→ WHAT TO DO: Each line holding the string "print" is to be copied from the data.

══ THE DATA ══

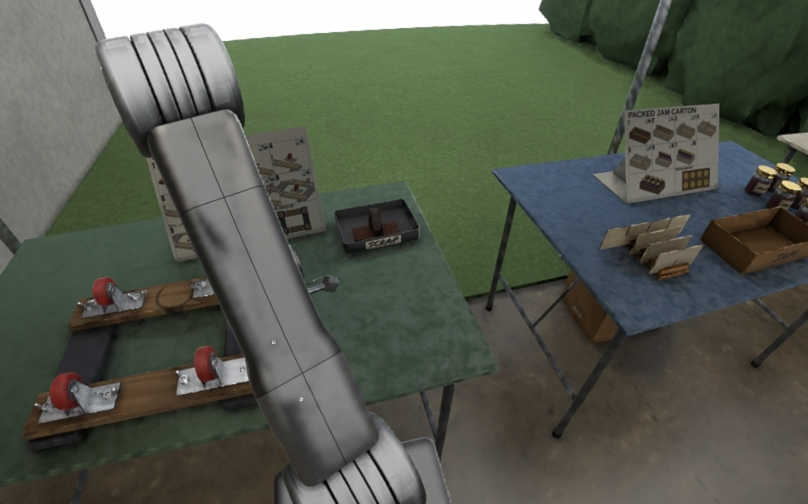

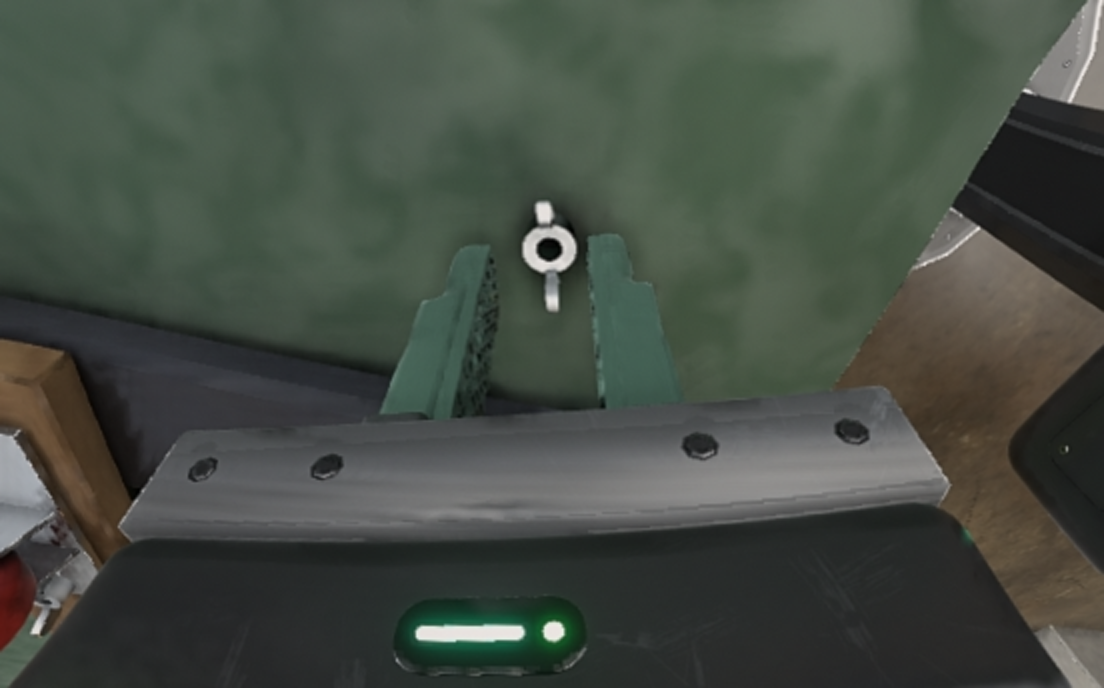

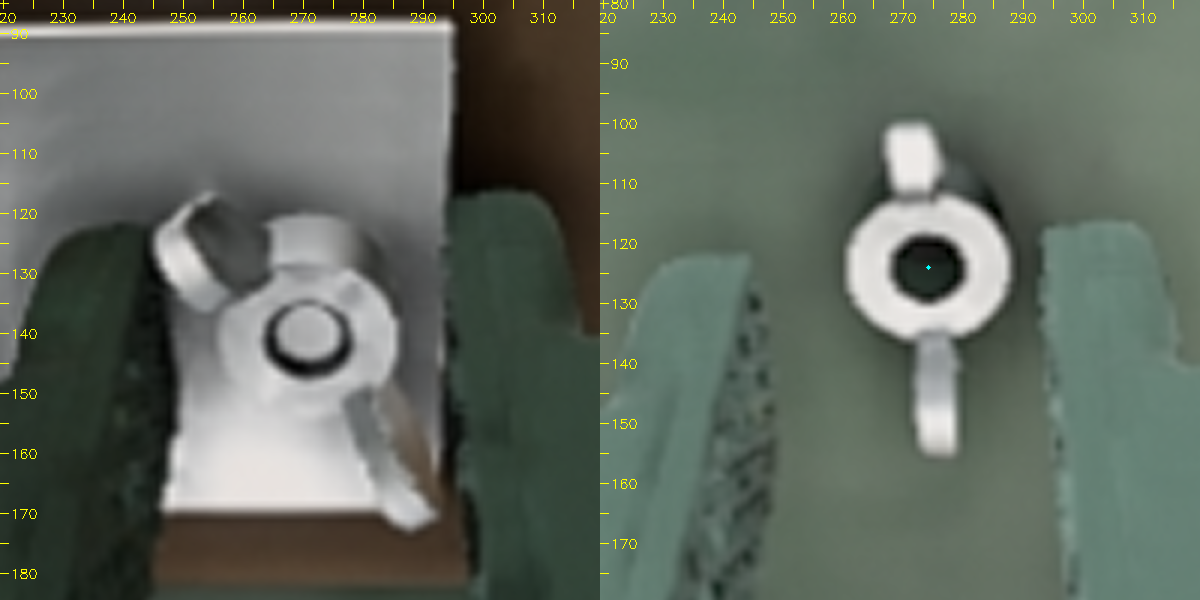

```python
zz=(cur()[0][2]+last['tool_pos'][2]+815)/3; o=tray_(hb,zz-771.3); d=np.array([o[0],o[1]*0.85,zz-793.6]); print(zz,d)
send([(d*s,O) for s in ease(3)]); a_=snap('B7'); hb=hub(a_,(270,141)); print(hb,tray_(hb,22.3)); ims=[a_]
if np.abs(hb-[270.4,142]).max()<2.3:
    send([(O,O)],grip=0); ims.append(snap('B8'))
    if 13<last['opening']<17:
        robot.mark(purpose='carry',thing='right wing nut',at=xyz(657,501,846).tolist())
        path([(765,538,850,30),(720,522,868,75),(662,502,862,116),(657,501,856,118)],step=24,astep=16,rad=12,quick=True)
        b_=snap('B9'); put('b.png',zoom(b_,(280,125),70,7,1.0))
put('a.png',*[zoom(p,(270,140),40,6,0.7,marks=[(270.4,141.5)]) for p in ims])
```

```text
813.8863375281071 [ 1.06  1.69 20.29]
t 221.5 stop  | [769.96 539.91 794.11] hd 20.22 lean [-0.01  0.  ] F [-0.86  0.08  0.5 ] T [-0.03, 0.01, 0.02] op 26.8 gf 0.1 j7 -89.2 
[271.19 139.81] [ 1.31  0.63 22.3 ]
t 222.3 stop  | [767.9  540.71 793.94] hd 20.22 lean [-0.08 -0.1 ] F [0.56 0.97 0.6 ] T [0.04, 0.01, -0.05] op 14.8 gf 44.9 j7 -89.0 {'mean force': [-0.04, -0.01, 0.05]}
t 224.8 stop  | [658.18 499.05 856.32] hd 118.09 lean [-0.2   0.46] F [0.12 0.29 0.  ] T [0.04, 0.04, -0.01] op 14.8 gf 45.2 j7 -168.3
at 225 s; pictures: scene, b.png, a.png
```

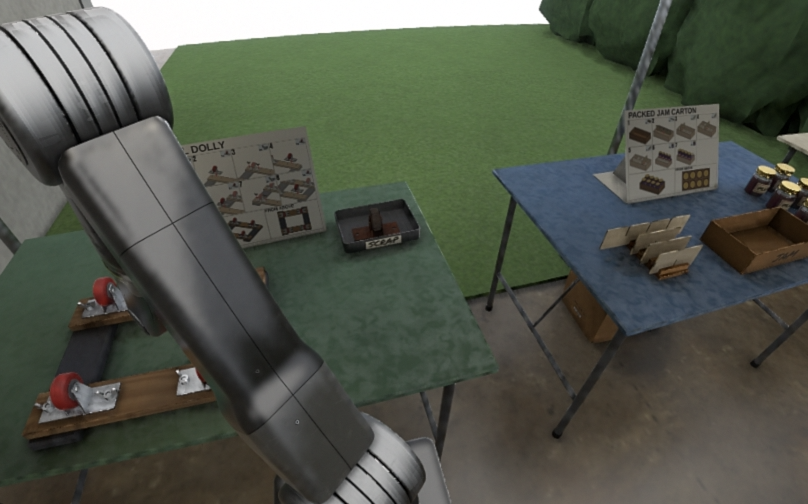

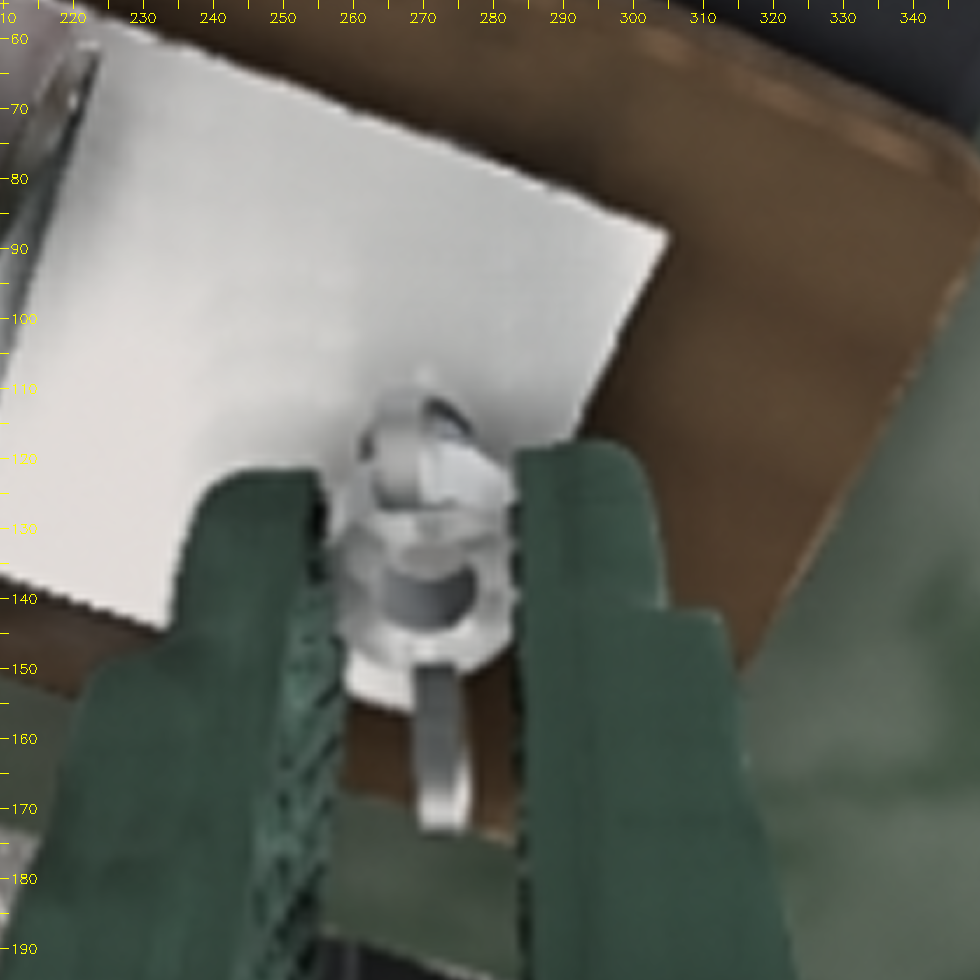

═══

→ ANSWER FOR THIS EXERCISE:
zz=(cur()[0][2]+last['tool_pos'][2]+815)/3; o=tray_(hb,zz-771.3); d=np.array([o[0],o[1]*0.85,zz-793.6]); print(zz,d)
send([(d*s,O) for s in ease(3)]); a_=snap('B7'); hb=hub(a_,(270,141)); print(hb,tray_(hb,22.3)); ims=[a_]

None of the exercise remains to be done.